We don’t take the time out for ourselves to find ourselves and to know what we want.

I wanted to take off my hijab so I could feel closer to normalcy, to my old sense of self and, after taking off my hijab, I did feel like that for a little while. However, letting go of my hijab put me in a position where it was easier to neglect my faith and ritual prayers, and this too put me in a not-so-comfortable position with my own spirit and relationship with God. I wasn’t feeling like myself because I was completely neglecting the religion I had fallen in love with.

Now let me be clear, I am not saying that if a woman makes the conscious decision to remove her hijab that her faith will be shaken, or that it is a wrong decision, or even that she will struggle. Not at all, every woman’s relationship with religion and religious obligations is vastly different, and I would be remiss to categorize my own personal experiences as those of a diverse and vast community of Muslim women.

But this is my story – I kept my hijab off for a year and then, I decided to put it back on. I did not like that I had become a bit too complacent with spiritual neglect, and I wanted to make a step in the right direction for me.

But the hijab has taken on a totally new meaning for me. As a revert, and after immersing myself in the Islamic Salafi school of thought, I placed a lot of emphasis on the hijab and the woman covering when it came to my relationship with God. I started internalizing the narrative that, if something was going wrong in my life, it’s because I wasn’t doing something right. And this is a narrative that, unfortunately, is often force-fed to a lot of women, and the responsibility for the most part is placed upon the woman in a lot of relationships, from divine to earthly.

If something is not right in the marriage, the question is always placed upon the wife’s performances and abilities? It’s always “you haven’t cooked enough,” or “you haven’t made yourself beautiful enough,” or “you need to spend more time with your kids,” or “more time cleaning”… in a shell, you need to lose yourself to these newly placed responsibilities. The unrealistic expectations that men place upon their wives is rarely explored and this is, a lot of the time, due to a patriarchal interpretation of Islamic texts.

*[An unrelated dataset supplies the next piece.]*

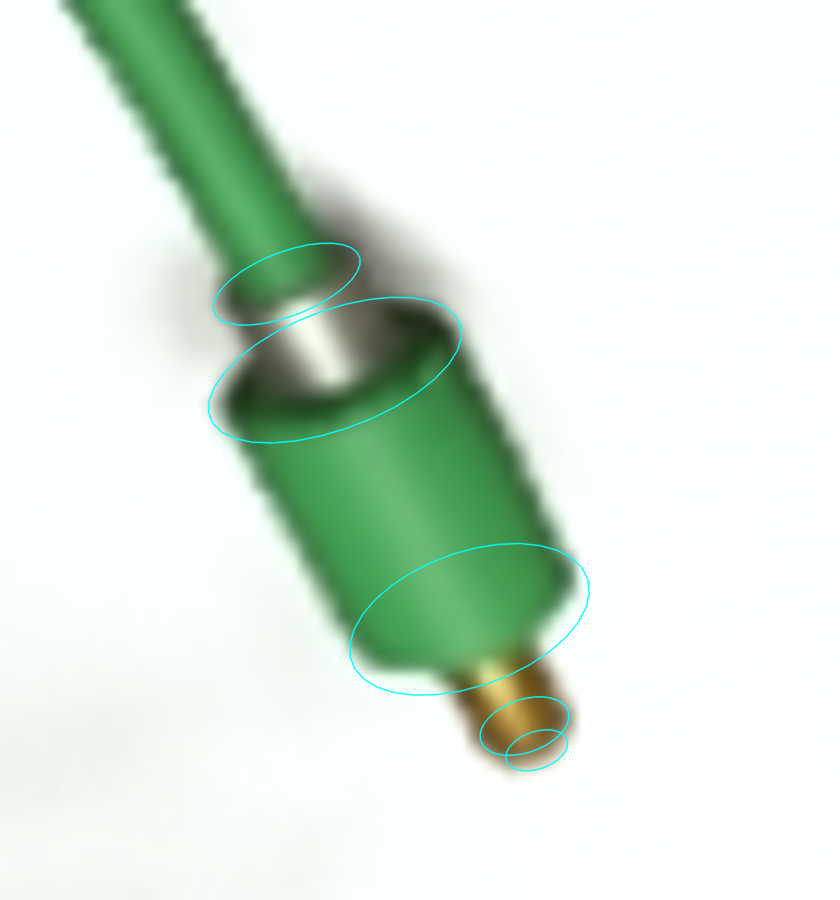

I started internalizing the narrative that, if something was going wrong in my life, it’s because I wasn’t doing something right. And this is a narrative that, unfortunately, is often force-fed to a lot of women, and the responsibility for the most part is placed upon the woman in a lot of relationships, from divine to earthly.

So, why is so much emphasis placed upon the way a woman dresses? This is not to override the Qur’an and sunnah and the obligation for women to cover [which scholars already have a differing opinion on], but to ask why so much emphasis is placed upon this more so than being mentally stable, or being happy, or being dutiful to ones parents, or looking after the earth that Allah has given us, or being just and kind to ones own children.

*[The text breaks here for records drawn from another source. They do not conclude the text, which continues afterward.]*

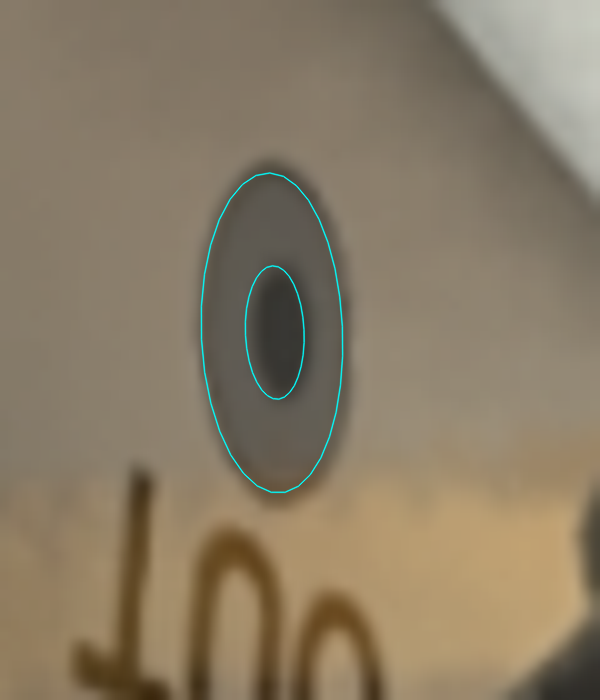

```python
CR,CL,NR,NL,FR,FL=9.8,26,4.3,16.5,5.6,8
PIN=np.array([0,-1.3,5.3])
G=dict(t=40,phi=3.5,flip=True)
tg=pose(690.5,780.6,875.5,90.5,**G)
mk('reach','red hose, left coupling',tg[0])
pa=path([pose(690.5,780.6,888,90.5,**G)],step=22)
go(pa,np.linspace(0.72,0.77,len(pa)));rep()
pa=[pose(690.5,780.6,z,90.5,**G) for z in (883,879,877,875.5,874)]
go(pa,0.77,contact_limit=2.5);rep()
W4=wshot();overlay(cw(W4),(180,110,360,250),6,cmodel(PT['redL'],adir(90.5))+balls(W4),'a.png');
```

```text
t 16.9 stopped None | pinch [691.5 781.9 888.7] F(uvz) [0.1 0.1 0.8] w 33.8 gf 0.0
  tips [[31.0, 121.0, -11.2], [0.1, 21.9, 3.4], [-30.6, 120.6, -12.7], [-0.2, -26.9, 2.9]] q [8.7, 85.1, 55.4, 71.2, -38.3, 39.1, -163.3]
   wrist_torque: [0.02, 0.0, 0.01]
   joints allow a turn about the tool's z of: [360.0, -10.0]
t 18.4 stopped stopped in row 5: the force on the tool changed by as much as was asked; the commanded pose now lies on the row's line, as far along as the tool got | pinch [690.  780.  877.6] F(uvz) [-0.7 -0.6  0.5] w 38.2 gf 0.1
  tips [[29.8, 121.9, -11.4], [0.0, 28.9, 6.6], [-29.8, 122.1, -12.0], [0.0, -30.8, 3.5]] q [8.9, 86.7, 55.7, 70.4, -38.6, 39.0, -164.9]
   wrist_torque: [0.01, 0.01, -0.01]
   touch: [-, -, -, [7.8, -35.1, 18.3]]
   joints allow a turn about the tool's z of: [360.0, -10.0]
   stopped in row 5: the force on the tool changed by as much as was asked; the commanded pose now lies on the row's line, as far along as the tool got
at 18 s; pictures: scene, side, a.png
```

I don’t ever see the Wallah Bros and Haram Police crying over the state of pollution and the rising number of people suffering from asthma, or the rising number of species falling on the endangered list. I don’t see any prominent Muslims speaking on the excessive amounts of meat many of the Muslim communities consume which, one, is abusive to our God-given bodies and, two, against the sunnah to eat so much meat and to buy into an industry that abuses animals endlessly.

All of this suffering in the world, and yet still such emphasis is placed by men upon how I choose to display my modesty, to the point where it makes me feel like less of a Muslim if I don’t wear my hijab. The mainstream Islamic narrative, the patriarchal interpretations and constant bickering about visible modesty (like the hijab), has inextricably linked our subconscious perception of faith to how well we can display it outwardly, on how well we can cover up.

I’m classed as a standard ‘modern Muslim’ because I don’t want to wear my abayah or because my modest dress isn’t in ‘traditional’, ‘acceptable’, ‘cultural’ style. But people’s opinions, rulings and the like are fickle and they do change. The only opinion that matters, in the way I dress and in my relationship with God, is ultimately my own.

Anyways, what do you think? What has been your relationship with the overly-stressed issue of modesty in Islam?